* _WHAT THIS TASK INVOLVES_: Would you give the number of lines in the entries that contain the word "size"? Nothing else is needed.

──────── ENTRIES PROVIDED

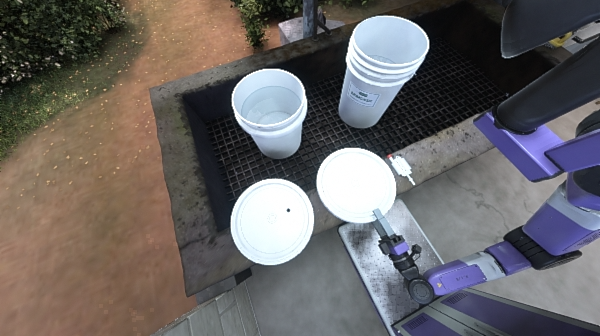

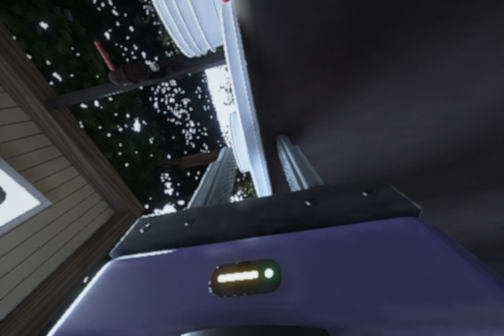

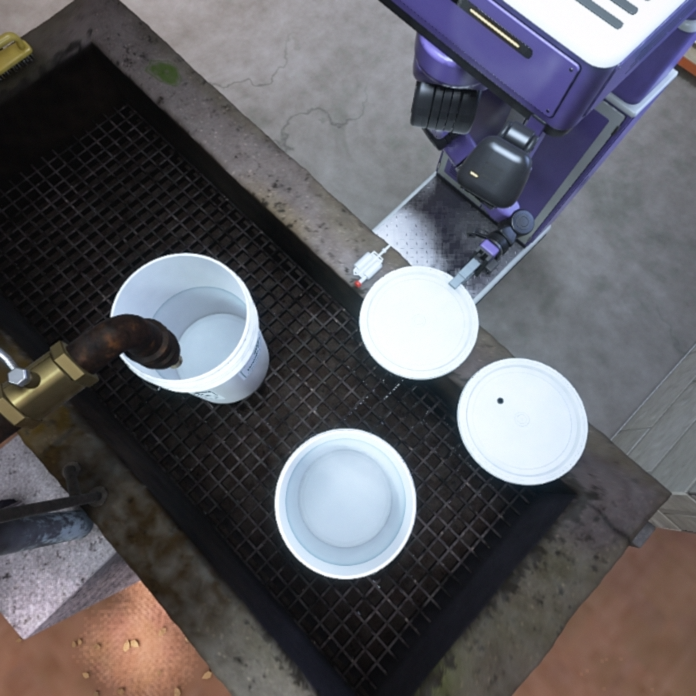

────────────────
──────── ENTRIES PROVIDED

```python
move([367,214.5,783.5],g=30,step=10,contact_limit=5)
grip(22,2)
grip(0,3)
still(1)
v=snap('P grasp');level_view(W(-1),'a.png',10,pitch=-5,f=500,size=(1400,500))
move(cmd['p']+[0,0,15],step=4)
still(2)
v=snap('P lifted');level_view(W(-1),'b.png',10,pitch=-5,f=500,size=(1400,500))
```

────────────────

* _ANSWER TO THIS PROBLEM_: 2